When they first earned their fame for automotive excellence, Ferrari engineers were singularly focused on designing magnificent cars. It was up to the mechanic to figure out how to change the spark plugs without having to remove the engine entirely from the car. A similar thing happens in technology. Engineering is focused on bringing a product to market on time, with a distinguishing set of features, at a competitive price. The give and take between those three requirements leaves little room for considerations about maintenance, much less migration.

Besides, it's always assumed that maintenance will be handled by tools, and migration will be managed by the support organization.

Although true, it's not the whole story. The world of technology is full of horror stories about migrations, carried out by experts, that went terribly wrong. Migration is not simply a task that can be outsourced or delegated and forgotten about—particularly if it involves a paradigm shift.

Migration from physical to virtual network functions

This is particularly true of a migration from physical network functions (PNFs) to virtual network functions (VNFs).

To begin with, most telecom operators are still structured to support siloed physical network functions. They are not prepared for VNF's agile business model in which new services are launched rapidly, combined with third party services, scaled up for a particular event, and scaled back down after the event. Testing models, billing, procurement, management, and staffing are all optimized for PNFs.

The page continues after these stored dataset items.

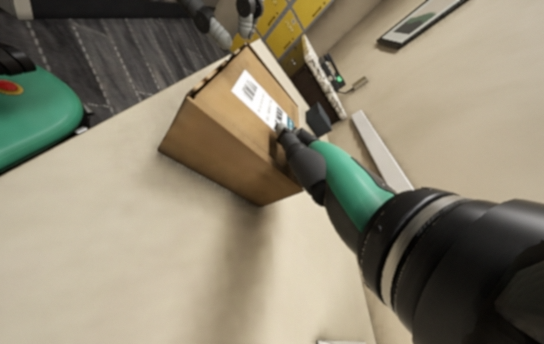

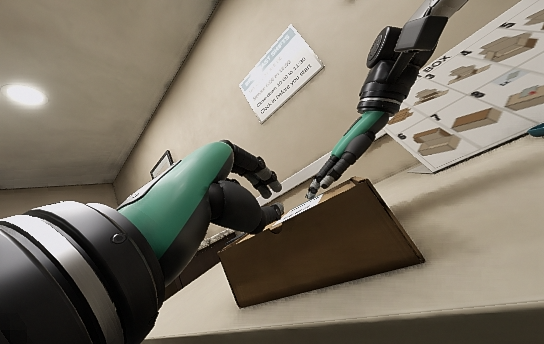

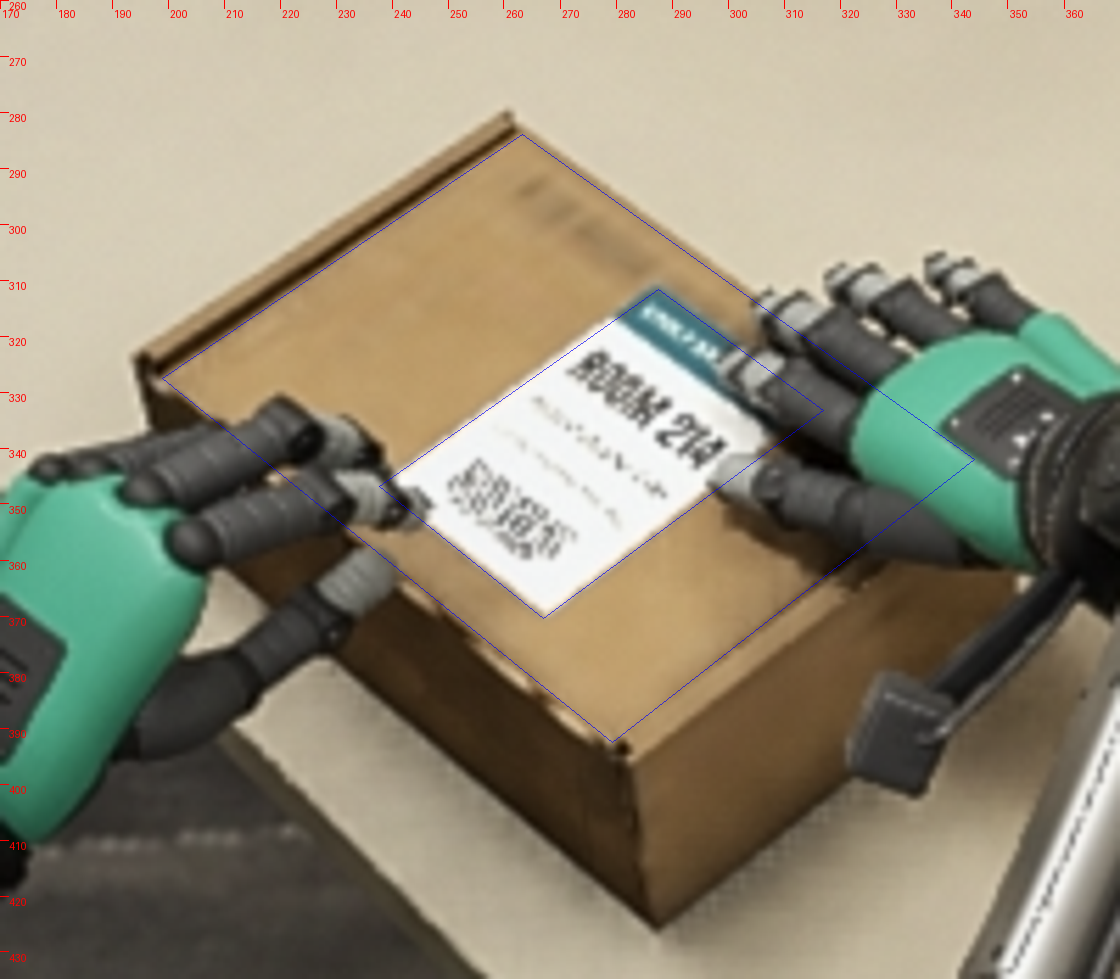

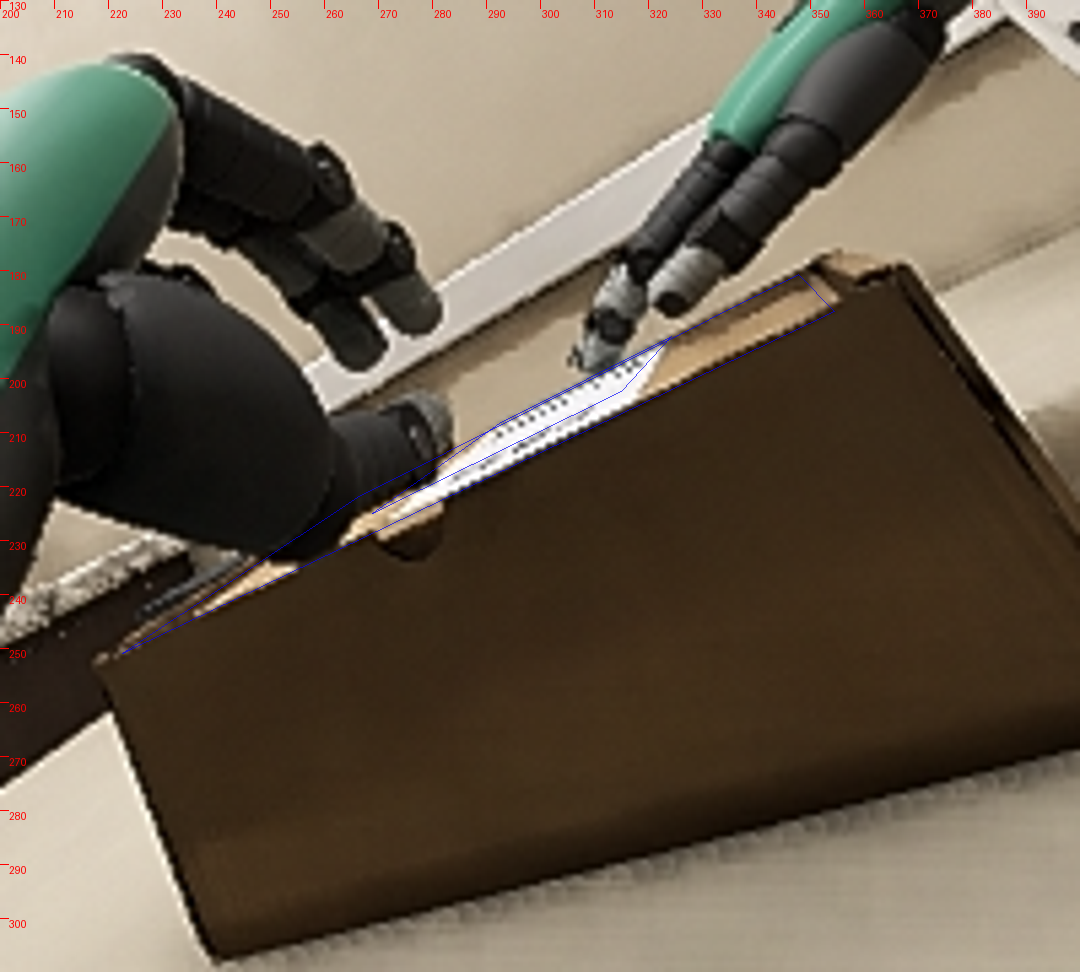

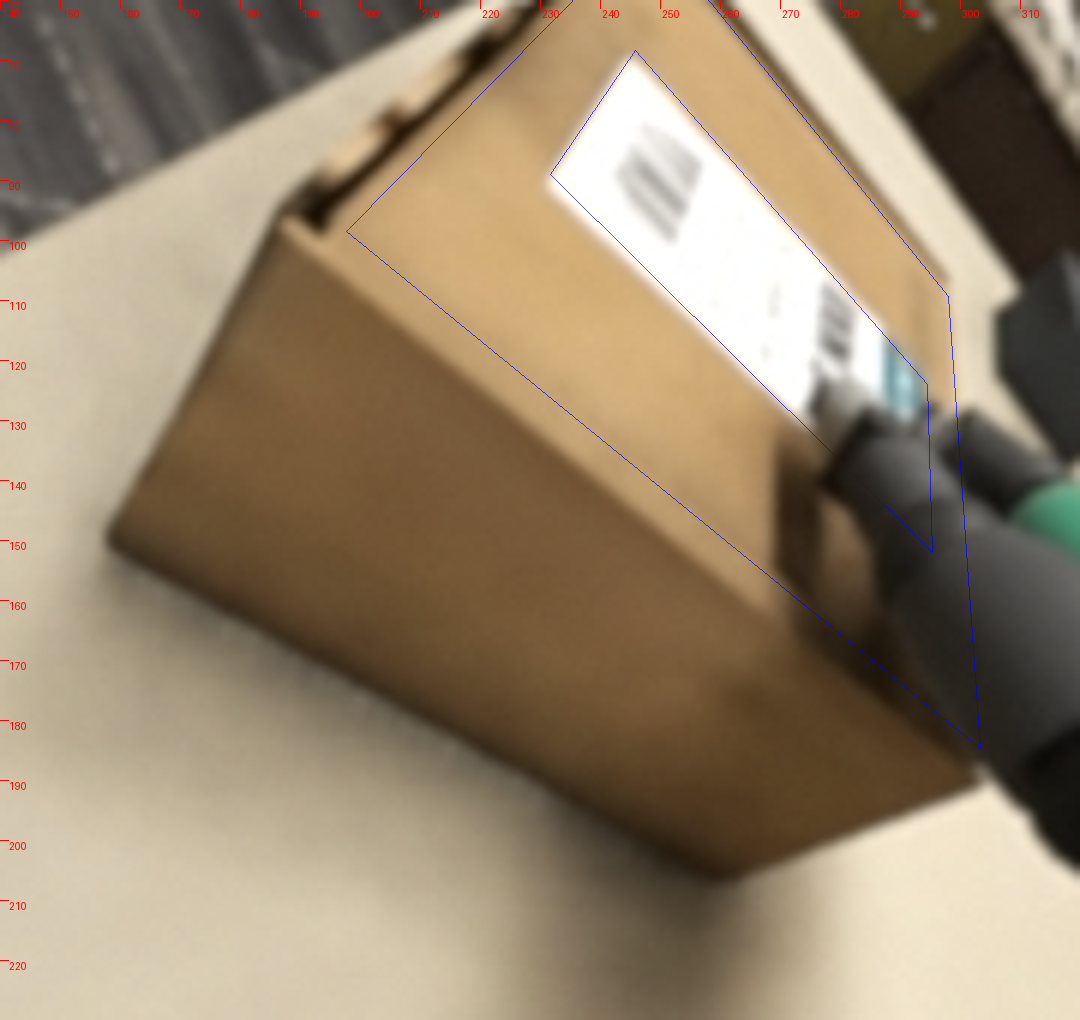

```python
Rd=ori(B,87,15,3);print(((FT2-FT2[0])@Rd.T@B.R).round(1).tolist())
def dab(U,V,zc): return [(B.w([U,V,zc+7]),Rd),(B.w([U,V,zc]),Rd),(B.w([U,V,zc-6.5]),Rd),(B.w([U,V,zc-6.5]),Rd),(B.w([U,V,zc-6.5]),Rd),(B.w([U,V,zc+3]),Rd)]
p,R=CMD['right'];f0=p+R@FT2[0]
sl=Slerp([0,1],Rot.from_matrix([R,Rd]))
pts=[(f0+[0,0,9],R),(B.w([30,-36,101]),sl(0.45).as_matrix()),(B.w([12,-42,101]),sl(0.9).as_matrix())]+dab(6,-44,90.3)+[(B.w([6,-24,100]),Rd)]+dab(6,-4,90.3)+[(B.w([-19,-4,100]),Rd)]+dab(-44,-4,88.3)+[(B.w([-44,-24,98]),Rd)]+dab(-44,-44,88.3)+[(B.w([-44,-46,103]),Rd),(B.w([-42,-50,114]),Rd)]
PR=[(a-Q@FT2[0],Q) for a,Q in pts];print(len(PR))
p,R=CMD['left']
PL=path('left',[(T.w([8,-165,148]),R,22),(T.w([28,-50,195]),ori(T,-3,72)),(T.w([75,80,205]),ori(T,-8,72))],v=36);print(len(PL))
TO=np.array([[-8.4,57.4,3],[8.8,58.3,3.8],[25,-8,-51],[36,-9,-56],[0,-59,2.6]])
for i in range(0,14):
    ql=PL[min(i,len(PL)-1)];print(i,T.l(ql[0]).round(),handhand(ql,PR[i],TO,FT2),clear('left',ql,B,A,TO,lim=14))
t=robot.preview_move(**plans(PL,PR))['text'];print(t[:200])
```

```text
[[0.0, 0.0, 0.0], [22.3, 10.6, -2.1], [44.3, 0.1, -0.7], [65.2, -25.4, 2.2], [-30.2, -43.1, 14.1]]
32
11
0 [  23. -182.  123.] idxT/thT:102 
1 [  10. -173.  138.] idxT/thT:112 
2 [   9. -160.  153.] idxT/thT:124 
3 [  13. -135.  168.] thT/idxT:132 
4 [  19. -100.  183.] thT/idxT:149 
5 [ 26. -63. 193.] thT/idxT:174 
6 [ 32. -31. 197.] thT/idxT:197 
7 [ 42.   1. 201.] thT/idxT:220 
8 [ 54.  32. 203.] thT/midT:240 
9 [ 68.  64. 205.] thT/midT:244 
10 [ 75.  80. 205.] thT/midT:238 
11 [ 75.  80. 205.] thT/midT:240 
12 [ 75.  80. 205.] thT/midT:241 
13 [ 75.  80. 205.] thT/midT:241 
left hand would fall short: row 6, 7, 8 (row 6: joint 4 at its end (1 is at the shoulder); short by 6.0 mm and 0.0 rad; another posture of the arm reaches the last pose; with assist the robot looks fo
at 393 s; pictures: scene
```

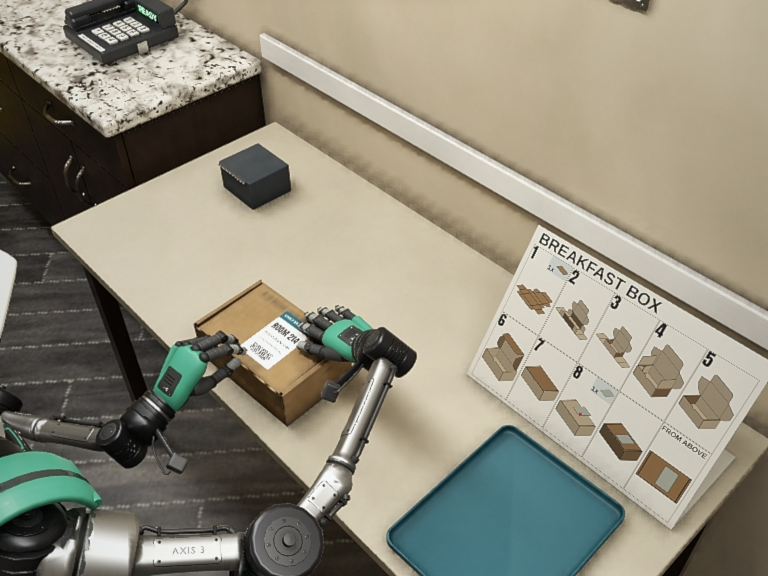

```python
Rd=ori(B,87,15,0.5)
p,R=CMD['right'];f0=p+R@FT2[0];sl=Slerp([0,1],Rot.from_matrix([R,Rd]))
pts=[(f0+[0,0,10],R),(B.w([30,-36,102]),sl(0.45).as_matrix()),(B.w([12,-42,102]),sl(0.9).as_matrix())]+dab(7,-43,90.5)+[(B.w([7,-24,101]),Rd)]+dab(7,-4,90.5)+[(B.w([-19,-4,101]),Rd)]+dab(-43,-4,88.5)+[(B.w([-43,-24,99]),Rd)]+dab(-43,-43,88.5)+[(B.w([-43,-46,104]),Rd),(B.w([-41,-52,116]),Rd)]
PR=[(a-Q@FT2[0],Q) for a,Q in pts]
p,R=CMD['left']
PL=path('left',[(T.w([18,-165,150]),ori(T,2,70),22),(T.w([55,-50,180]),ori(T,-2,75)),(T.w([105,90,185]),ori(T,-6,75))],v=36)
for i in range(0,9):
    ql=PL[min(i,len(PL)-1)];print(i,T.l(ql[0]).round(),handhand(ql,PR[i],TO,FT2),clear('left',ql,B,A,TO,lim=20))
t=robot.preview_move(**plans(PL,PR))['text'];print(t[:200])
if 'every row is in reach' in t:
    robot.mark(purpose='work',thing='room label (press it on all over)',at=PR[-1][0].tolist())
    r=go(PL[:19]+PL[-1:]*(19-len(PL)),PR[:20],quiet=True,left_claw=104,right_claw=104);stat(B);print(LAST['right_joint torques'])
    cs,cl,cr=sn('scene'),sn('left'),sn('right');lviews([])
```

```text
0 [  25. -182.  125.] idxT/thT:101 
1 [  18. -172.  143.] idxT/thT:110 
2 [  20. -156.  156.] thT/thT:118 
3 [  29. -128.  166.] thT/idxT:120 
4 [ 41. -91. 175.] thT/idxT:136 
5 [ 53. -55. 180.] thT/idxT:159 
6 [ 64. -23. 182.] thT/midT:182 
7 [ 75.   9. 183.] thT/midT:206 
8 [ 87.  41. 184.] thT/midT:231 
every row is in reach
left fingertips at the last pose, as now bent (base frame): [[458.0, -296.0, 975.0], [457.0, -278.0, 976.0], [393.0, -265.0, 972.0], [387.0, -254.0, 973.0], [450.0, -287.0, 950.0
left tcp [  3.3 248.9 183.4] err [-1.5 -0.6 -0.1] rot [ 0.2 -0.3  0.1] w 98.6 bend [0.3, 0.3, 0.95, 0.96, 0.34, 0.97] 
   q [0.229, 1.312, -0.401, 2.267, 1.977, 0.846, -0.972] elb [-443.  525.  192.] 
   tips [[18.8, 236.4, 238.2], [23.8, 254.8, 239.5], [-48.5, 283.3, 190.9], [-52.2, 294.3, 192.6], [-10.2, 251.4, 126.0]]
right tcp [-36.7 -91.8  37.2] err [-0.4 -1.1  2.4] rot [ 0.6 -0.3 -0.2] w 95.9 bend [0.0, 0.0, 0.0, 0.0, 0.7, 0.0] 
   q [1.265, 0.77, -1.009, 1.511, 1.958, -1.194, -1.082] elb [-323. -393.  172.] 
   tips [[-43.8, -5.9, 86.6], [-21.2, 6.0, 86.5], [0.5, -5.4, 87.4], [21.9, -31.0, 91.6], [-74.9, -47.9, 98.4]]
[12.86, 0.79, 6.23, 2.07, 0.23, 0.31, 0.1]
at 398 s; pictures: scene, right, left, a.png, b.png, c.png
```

If migration is simply outsourced to the lowest bidder, it's unlikely that these structural issues will be addressed. The result will be a functioning new technology with advantages that are not reflected in the bottom line of the business because they're mated to an old organizational structure

Performance characteristics and impact

Another critical factor to the success NFV is knowing which capabilities you need to keep and which capabilities you need to replace. For instance, any VNF that replaces a PNF will need to retain the original PNF's performance characteristics. Likewise for reliability, availability, and security. However, because all VNFs will run on a single infrastructure, a management platform that can orchestrate workloads in the most efficient way horizontally across the infrastructure becomes critical. Access to different parts of the multi-tenant infrastructure is likewise critical. As are governance an automated policy enforcement.

These are just some of the considerations that, although they are beyond the basic tasks of migrating subscribers from PNFs to VNFs, are critical to the success of a migration.

At Ericsson we recommend that you partner with a trusted support organization that has experience in PNF to VNF migrations and who will, above all, take the time to find out what your specific needs are.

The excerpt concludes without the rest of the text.